Lucky crushed the burnt marijuana roach into a glass dish. He lifted the leather blazer off the recliner, and felt its heft as he slipped it on. Normally, he would not carry the Smith amp;Wesson, but tonight, going out to the Chinatown fringe at East Broadway, he followed his instincts, and assured himself he was not being paranoid. Better strapped than sorry. He turned off the lights and the TV and closed the red door of his condo, took the stairs down, and felt the weight of the pistol in his jacket pocket. Thinking about Fukienese East Broadway, and about how easily power could shift, he went down toward the dark Chinatown street, and the black Buick at the curb.
Black Car, Black Night
The black Buick was a 1988 Riviera, a beefed-up muscle car straight out of Detroit, a wide-body chassis fitted with a thick set of Pirelli tires, and dark-tinted windows. The Riviera had 44,000 miles on it when the Ghosts took it as payment from a gambler who’d lost it in a fan-tan game down one of the basements. Its finish was fading but underneath the hood, a 3600 V6 engine was still capable of churning out a catlike acceleration. The wide tires made it a perfect car for narrow Chinatown streets with corners that were tight and uneven. With Lefty driving, the black car rolled low to the ground and bit into the curves even at a high speed. The car had four-wheel independent suspension and traction control. It sprinted from zero to sixty in six seconds and it could cruise at eighty, and still have enough horsepower for passing in heavy traffic. In the inner city the car was good to go for getaways and drive-bys. It could leap into a sprint and cornered better than the Firebirds and Camaros. Nothing the cops drove could touch it, their standard Dodge cars, running on the cheap gas of a tightfisted city budget, were too weak.

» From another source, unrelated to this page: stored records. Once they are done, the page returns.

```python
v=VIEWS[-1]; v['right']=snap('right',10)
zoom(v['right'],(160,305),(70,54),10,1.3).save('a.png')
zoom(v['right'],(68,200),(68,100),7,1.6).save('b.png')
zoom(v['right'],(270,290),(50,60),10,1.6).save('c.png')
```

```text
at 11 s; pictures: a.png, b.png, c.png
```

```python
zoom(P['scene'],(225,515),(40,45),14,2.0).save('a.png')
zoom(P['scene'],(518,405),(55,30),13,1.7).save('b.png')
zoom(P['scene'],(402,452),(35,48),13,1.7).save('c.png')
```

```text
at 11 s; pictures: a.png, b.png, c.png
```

Lucky had had steel diamond-plate sheets inserted into the door panels, courtesy of Chin Ho Auto Body Repair, in exchange for not making the monthly “contribution” payment. Lefty’s cousin Hom Mo, the mechanic at Victor’s Fix-Rite garage, kept the engine purring and made sure the oil was fresh.
It was nine after nine when Lucky slid into the backseat of the Riviera.
Lefty fired up the headlights and urged the car away from the curb. They took the backstreets out to Centre Street, then rolled north toward Walker. Lucky never said a word, watching the night go by behind the shadowy mass of Kongo. Lefty knew the first stop was always at Willie Eyeballs, to pick up cash and cigarettes. Willie Wong had eyeballs that bulged, a condition that made him look like a bugged-out horny lecher. An On Yee henchman, he ran a warehouse on Walker Street that stored a thousand cartons of counterfeit cigarettes. Fake Marlboros and Camels, made in China, became part of the flood of untaxed cigarettes into the city that occurred after state taxes went up. The fakes were half the price, and the real butts from out of state were even cheaper. One container load of fakes, fifty thousand cartons, arrived on the docks every month, and two truckloads of tax-frees from down south arrived every other day. The operation sucked in a hundred thousand a week.